A key issue in the steam electrode development for Proton-conducting Ceramic Electrolysis Cells (PCECs) is the required contact with the electrolyte material as well as thermo-chemical compatibility during cell processing and operation. This study focuses on BaCo_0.4Fe_0.4Zr_0.2O

_{3 - δ}

(BCFZ442) as a potential steam electrode material paired with the state-of-the-art proton conductor BaZr_0.7Ce_0.2Y_0.1O

_{3 - δ}

(BZCY721). The objectives are to identify an optimal material composition amongst several compositional variations and to define its corresponding fabrication conditions for achieving suitable electrodes compatibility, adhesion and performance for further translation into the cell fabrication process.
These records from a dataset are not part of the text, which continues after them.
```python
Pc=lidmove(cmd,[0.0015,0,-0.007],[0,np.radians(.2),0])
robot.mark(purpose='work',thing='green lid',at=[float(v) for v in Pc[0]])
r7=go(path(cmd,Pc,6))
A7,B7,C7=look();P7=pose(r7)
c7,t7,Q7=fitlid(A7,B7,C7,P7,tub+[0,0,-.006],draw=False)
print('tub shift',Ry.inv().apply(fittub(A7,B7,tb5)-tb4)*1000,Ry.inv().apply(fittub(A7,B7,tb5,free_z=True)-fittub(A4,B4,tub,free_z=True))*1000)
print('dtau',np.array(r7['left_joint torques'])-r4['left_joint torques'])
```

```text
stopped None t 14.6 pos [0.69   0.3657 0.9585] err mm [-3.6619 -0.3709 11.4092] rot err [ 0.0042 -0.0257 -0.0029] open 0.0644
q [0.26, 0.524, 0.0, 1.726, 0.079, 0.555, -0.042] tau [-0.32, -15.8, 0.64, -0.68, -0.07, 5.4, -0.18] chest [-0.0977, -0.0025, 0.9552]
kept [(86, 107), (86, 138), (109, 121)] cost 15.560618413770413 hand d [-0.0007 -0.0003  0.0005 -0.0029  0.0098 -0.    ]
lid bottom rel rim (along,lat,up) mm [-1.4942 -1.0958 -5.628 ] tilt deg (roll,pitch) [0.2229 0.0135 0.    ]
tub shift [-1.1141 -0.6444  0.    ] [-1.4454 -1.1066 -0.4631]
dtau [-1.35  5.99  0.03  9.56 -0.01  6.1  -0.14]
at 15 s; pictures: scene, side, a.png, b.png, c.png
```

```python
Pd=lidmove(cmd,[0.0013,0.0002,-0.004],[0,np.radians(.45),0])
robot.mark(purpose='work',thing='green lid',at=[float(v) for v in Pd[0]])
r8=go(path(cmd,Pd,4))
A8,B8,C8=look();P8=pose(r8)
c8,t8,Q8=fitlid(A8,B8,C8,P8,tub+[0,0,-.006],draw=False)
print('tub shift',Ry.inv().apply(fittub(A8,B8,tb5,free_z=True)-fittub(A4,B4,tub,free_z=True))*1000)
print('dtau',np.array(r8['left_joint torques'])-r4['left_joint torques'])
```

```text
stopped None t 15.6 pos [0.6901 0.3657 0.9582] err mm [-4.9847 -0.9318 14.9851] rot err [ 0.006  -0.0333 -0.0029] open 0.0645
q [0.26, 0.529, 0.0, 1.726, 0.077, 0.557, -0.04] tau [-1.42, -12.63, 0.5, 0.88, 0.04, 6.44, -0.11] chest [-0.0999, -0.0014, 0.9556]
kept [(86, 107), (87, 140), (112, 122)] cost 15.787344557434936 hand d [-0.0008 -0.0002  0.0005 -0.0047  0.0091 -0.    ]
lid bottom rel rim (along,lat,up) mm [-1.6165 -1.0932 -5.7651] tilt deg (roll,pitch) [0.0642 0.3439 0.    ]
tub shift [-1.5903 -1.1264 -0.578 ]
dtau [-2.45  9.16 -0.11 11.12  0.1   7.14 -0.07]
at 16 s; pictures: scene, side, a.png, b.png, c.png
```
Therefore, we tested 90:10, 70:30 and 50:50 BCFZ442:BZCY721 composites which were heat-treated in the temperature of 800–1200 °C. The phase evolution accompanied by thermal and microstructural analyses and in addition to electrical and mechanical characterization yielded interesting results. Extensive analysis indicate compositional, functional and fabrication optimum in the steam electrode development of PCECs.

Abstract Image

查看原文本刊更多论文

基于BaCo0.4Fe0.4Zr0.2O3−δ: BaZr0.7Ce0.2Y0.1O3−δ复合材料的质子传导陶瓷电解电池功能蒸汽电极设计

质子导电陶瓷电解电池（PCECs）蒸汽电极开发的一个关键问题是在电池加工和运行过程中与电解质材料的接触以及热化学相容性。研究了baco0.4 fe0.4 zr0.3 2o3−δ (BCFZ442)与新型质子导体BaZr0.7Ce0.2Y0.1O3−δ (BZCY721)作为潜在的蒸汽电极材料。目标是在几种成分变化中确定最佳的材料成分，并定义其相应的制造条件，以实现合适的电极相容性，附着力和性能，以便进一步转化为电池制造过程。因此，我们测试了在800-1200℃温度下进行热处理的90:10、70:30和50:50的BCFZ442:BZCY721复合材料。相演化伴随着热学和微观结构分析，以及电学和力学特性，产生了有趣的结果。广泛的分析表明，pcec蒸汽电极的组成、功能和制造是最理想的。

本文章由计算机程序翻译，如有差异，请以英文原文为准。

求助全文

约1分钟内获得全文求助全文

来源期刊

Journal of The European Ceramic Society 工程技术-材料科学：硅酸盐

CiteScore

10.70

自引率

12.30%

发文量

863

审稿时长

35 days

期刊介绍： The Journal of the European Ceramic Society publishes the results of original research and reviews relating to ceramic materials. Papers of either an experimental or theoretical character will be welcomed on a fully international basis. The emphasis is on novel generic science concerning the relationships between processing, microstructure and properties of polycrystalline ceramics consolidated at high temperature. Papers may relate to any of the conventional categories of ceramic: structural, functional, traditional or composite. The central objective is to sustain a high standard of research quality by means of appropriate reviewing procedures.